Barra mendudukkan Bareeq dan Tareeq di samping istrinya duduk. Sedangkan Kayla sudah memangku bayi kakak iparnya itu. Aldo tampak ikut mendampingi istrinya dengan duduk di sebelah gadis itu.


“Oh ya kak Barra.. by the way, apakah kalian sudah menyiapkan nama untuk bayi cantik ini..” tiba-tiba Asep mengingatkan masalah nama untuk bayi pasangan suami istri itu.

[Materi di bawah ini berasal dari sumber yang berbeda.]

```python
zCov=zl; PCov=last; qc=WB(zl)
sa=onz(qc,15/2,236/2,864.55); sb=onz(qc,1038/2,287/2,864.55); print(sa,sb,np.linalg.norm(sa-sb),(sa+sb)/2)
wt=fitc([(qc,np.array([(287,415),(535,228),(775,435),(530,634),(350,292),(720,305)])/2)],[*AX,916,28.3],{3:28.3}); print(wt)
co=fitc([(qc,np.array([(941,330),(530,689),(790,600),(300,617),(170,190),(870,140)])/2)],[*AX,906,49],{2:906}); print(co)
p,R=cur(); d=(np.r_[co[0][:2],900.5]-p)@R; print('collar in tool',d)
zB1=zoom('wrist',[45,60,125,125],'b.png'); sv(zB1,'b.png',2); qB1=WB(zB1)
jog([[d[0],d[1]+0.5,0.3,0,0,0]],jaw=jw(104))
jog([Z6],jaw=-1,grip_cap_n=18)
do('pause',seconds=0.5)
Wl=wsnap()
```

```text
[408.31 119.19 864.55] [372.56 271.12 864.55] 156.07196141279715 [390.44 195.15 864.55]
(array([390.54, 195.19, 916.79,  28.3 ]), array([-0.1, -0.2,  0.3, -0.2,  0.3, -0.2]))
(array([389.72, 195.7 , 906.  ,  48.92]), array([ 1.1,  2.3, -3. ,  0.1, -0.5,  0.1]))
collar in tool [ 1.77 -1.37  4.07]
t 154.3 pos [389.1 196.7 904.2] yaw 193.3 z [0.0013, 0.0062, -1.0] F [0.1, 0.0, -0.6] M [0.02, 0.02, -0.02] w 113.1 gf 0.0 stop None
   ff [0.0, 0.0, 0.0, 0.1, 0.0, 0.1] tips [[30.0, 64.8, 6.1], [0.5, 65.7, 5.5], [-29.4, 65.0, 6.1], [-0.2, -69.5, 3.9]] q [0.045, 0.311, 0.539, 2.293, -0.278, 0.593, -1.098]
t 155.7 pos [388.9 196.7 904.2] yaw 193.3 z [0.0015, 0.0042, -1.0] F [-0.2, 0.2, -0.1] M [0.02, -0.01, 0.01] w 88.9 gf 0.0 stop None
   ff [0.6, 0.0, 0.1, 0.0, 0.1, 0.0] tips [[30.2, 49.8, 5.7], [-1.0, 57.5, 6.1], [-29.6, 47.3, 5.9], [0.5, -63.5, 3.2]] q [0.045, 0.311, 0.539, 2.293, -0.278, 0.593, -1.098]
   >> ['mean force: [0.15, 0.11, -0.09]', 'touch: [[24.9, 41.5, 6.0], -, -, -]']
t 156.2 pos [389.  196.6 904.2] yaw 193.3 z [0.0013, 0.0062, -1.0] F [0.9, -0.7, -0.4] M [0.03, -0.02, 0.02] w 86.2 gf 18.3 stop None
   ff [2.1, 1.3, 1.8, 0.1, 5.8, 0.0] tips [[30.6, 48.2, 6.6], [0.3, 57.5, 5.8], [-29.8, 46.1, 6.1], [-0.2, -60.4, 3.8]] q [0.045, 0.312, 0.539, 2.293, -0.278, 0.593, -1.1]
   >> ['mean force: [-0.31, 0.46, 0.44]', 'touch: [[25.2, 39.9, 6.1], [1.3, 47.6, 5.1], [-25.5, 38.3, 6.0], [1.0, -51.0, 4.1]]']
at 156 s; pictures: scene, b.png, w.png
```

“Memmppphh.., kami malah terlupa belum menyiapkannya Asep.. tapi, kami berencana untuk menyelenggarakan pesta kecil kecilan pemberian nama untuk putri kami. Opa buyut kami juga akan kami datangkan, juga Uncle Andrew dan istrinya pasti akan kami undang juga..” ternyata pasangan suami istri itu lupa akan nama untuk putri mereka.


Gwen hanya tersenyum mendengar jawaban suaminya, tetapi tidak ikut berkomentar. Tareeq dan Bareeq membaringkan tubuh mereka, dan menempatkan kepala di atas pangkuan mommy mereka. Baru saja terpisah selama satu hari satu malam, ternyata bagi kedua anak itu sudah merasakan kangen yang luar biasa,


“Mommy… apakah nanti malam, kami berdua bisa ikut tidur di klinik ini mommy..” tiba-tiba Tareeq bertanya pada mommy nya.


Barra akan bereaksi, namun Gwen memberi isyarat agar suaminya diam.


“Boleh sayang…, nanti kalian berdua bisa beristirahat di kamar sebelah. Biar nanti papa yang tidur di sofa, seperti tadi malam. Tapi ingat sayang, kalian berdua tidak boleh berisik atau menimbulkan suara.” Ternyata Gwen tidak keberatan dengan keinginan kedua putranya itu.


“terima kasih mommy..” kedua anak itu memberikan ciuman ke pipi mommy nya. Semua yang ada dalam ruangan itu tersenyum, melihat interaksi mereka.